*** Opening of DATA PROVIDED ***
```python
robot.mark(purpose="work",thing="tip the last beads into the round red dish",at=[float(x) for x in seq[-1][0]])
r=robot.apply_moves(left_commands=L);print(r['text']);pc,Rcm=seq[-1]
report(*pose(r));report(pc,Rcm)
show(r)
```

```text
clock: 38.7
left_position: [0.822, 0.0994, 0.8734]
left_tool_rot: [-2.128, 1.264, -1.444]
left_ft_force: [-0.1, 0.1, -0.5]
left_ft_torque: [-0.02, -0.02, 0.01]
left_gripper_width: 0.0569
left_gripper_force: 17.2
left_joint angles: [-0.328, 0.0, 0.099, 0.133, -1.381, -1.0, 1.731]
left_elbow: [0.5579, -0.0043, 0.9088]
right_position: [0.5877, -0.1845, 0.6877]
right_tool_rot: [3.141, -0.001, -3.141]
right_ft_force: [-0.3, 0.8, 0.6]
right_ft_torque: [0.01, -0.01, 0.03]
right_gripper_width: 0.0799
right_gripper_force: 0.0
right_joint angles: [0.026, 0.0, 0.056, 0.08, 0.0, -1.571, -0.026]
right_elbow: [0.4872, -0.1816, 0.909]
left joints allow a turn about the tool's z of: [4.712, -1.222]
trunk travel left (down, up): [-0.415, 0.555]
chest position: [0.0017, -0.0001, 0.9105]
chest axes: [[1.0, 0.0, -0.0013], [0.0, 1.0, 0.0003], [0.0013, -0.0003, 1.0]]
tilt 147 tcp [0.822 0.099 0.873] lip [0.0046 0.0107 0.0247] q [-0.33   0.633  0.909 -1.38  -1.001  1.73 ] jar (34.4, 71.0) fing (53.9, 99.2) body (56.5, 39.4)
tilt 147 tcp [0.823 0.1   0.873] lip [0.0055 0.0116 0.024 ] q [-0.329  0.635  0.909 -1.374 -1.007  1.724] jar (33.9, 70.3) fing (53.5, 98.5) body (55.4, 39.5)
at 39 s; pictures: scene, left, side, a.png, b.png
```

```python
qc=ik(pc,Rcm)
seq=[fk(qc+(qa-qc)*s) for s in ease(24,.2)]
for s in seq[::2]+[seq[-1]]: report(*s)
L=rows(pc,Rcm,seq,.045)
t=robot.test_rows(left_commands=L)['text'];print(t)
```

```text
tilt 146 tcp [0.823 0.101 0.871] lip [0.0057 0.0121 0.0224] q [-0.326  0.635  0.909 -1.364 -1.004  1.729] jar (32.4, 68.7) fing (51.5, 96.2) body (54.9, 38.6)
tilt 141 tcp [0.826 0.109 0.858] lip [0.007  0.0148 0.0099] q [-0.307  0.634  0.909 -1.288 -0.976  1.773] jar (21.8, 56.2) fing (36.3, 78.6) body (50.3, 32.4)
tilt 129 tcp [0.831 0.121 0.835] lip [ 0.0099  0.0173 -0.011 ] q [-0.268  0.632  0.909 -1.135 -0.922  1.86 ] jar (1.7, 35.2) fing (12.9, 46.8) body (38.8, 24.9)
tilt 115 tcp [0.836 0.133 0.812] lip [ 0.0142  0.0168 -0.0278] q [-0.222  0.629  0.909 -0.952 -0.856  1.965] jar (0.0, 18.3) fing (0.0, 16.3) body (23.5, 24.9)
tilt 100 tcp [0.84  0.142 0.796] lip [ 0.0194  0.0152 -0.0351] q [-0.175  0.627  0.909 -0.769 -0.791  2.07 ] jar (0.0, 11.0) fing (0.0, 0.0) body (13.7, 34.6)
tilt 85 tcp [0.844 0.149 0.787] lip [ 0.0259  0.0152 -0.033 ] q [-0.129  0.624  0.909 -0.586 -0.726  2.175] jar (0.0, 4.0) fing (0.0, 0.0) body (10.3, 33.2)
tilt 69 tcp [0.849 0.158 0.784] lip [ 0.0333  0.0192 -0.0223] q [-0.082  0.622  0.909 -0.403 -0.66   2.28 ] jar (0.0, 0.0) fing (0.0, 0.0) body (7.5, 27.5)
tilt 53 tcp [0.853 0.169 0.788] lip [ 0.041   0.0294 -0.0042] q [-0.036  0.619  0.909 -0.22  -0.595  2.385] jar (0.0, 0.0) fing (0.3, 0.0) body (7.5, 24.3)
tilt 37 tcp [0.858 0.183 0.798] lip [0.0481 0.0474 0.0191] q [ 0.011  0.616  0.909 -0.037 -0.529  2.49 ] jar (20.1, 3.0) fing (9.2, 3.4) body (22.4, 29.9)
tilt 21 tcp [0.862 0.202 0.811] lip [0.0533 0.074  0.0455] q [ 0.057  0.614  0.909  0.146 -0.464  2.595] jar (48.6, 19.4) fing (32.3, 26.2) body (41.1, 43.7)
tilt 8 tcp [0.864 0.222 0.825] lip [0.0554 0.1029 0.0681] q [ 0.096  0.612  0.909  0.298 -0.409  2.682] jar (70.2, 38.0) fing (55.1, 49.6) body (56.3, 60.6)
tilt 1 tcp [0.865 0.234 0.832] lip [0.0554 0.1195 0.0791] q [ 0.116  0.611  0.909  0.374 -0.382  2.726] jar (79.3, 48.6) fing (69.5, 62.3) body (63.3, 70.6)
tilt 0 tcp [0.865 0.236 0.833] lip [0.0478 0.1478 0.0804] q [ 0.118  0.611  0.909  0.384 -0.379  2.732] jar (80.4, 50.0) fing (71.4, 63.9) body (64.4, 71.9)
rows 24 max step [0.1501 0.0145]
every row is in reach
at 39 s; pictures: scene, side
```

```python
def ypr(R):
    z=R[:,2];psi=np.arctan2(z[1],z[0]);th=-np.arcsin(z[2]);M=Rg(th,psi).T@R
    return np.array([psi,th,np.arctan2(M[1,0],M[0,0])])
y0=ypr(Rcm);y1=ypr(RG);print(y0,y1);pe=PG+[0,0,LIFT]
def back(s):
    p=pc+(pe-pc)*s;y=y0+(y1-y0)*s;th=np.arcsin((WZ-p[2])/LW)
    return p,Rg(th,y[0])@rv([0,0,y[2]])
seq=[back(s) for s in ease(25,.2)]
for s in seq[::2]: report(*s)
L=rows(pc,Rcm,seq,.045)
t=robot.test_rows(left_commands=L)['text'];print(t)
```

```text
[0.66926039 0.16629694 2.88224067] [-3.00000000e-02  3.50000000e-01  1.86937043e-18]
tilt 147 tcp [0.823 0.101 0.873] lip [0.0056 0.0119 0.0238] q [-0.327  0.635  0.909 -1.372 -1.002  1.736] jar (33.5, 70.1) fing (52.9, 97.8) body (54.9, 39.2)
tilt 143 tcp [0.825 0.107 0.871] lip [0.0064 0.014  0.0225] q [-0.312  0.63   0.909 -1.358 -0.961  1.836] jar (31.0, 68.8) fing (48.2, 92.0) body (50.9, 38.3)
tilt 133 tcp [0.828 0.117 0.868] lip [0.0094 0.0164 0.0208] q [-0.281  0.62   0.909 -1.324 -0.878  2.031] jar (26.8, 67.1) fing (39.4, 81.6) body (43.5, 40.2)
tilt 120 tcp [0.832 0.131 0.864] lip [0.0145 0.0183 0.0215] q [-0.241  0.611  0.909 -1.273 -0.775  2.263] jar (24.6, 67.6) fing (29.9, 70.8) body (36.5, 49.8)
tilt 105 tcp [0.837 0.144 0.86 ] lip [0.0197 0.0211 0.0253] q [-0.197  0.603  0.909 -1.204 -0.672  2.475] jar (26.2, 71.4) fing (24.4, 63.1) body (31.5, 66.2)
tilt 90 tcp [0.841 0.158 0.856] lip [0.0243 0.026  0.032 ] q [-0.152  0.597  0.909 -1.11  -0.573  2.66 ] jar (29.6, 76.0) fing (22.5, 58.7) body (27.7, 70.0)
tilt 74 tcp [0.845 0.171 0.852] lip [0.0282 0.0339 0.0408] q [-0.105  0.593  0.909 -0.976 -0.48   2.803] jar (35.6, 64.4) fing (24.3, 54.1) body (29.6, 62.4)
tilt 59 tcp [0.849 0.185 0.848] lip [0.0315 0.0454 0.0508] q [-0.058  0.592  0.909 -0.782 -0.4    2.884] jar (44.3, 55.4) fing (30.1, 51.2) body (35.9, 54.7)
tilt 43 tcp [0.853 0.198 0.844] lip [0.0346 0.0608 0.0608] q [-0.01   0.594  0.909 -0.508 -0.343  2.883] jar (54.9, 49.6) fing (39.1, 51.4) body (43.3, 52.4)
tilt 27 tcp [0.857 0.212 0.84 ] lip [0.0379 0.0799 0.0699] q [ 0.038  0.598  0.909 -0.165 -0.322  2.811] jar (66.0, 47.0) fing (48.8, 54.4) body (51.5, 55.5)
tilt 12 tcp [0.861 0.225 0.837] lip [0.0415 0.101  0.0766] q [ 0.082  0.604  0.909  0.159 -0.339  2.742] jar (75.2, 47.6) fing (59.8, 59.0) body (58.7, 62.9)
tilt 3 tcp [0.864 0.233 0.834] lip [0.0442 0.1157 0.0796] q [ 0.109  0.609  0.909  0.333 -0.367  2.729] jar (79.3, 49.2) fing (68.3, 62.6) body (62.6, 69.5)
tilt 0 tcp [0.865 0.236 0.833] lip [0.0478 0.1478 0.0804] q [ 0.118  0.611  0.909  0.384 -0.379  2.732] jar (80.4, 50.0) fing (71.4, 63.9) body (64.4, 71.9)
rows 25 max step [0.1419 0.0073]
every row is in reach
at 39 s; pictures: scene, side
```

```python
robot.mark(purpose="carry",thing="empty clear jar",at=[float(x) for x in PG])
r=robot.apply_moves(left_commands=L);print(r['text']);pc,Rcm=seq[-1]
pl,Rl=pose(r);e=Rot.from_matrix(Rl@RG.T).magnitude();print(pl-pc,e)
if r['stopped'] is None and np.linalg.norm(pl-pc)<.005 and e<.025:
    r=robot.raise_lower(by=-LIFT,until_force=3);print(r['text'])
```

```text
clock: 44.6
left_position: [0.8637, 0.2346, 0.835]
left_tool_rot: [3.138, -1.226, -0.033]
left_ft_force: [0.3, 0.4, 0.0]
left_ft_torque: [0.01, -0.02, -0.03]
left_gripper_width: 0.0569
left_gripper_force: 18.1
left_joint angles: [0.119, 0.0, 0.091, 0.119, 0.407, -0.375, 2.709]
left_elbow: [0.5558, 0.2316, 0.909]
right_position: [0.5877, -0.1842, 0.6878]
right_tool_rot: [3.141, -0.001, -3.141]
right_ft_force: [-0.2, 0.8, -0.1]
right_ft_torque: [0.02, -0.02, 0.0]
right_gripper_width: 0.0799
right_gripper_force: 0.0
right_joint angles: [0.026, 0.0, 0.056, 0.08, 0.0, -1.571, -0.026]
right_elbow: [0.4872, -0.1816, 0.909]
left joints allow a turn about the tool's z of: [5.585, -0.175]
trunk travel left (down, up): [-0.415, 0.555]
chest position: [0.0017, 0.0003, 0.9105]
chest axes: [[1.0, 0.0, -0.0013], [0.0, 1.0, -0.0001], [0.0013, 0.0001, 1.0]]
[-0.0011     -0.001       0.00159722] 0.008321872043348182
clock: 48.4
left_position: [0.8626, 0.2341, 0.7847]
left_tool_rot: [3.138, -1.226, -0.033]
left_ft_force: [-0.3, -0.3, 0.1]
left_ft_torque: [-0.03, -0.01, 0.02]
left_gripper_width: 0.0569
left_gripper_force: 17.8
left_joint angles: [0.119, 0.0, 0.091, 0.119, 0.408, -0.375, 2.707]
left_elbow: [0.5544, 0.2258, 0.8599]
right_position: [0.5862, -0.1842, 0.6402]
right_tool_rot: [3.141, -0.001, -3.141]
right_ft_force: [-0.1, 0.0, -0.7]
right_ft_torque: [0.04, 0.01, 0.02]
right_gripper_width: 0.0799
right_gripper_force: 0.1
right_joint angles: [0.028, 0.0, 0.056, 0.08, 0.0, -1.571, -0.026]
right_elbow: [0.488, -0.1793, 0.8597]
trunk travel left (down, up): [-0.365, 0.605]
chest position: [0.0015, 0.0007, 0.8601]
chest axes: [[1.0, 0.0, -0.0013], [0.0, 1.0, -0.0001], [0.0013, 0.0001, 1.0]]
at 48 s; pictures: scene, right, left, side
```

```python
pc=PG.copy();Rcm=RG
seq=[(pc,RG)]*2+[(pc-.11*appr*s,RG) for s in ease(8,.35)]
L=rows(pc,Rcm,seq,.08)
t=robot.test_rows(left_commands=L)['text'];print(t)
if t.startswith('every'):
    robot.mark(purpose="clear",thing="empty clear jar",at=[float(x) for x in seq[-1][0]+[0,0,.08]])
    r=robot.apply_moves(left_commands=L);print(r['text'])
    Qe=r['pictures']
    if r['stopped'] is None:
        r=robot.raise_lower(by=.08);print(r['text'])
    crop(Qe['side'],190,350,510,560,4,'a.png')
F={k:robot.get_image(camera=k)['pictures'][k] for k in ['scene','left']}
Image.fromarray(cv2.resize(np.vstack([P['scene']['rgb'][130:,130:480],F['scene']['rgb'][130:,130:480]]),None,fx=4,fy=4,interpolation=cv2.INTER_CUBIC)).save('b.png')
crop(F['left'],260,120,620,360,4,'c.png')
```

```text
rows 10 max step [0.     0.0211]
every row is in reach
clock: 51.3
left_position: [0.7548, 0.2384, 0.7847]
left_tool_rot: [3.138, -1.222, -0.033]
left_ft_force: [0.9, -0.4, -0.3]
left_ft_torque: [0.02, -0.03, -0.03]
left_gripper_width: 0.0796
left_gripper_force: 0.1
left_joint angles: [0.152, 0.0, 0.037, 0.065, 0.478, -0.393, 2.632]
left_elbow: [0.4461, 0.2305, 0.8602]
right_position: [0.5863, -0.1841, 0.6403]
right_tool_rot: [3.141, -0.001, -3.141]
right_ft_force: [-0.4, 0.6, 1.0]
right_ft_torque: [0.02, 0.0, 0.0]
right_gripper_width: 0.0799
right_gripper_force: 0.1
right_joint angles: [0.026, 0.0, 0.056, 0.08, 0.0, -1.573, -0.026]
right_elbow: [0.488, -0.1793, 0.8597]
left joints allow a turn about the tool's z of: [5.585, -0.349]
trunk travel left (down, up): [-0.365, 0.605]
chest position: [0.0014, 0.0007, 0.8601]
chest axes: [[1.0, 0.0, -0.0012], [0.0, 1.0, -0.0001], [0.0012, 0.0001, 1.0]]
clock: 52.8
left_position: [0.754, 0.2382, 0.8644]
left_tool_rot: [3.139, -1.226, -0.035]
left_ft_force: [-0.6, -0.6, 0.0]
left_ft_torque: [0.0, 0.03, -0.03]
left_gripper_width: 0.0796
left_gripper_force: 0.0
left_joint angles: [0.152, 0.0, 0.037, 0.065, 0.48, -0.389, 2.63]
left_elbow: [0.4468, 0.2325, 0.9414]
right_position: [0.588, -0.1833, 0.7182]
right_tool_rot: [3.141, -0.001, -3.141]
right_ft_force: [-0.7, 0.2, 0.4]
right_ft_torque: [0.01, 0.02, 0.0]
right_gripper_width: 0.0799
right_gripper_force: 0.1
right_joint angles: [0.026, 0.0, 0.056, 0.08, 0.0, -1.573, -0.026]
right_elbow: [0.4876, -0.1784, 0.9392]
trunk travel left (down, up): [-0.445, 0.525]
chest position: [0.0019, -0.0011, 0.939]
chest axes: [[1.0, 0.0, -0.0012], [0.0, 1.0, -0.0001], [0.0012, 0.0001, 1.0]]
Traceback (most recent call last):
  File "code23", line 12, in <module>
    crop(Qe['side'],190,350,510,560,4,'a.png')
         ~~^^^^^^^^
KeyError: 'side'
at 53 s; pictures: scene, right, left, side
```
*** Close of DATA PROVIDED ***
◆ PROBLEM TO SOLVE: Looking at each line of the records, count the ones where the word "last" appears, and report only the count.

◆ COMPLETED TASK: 2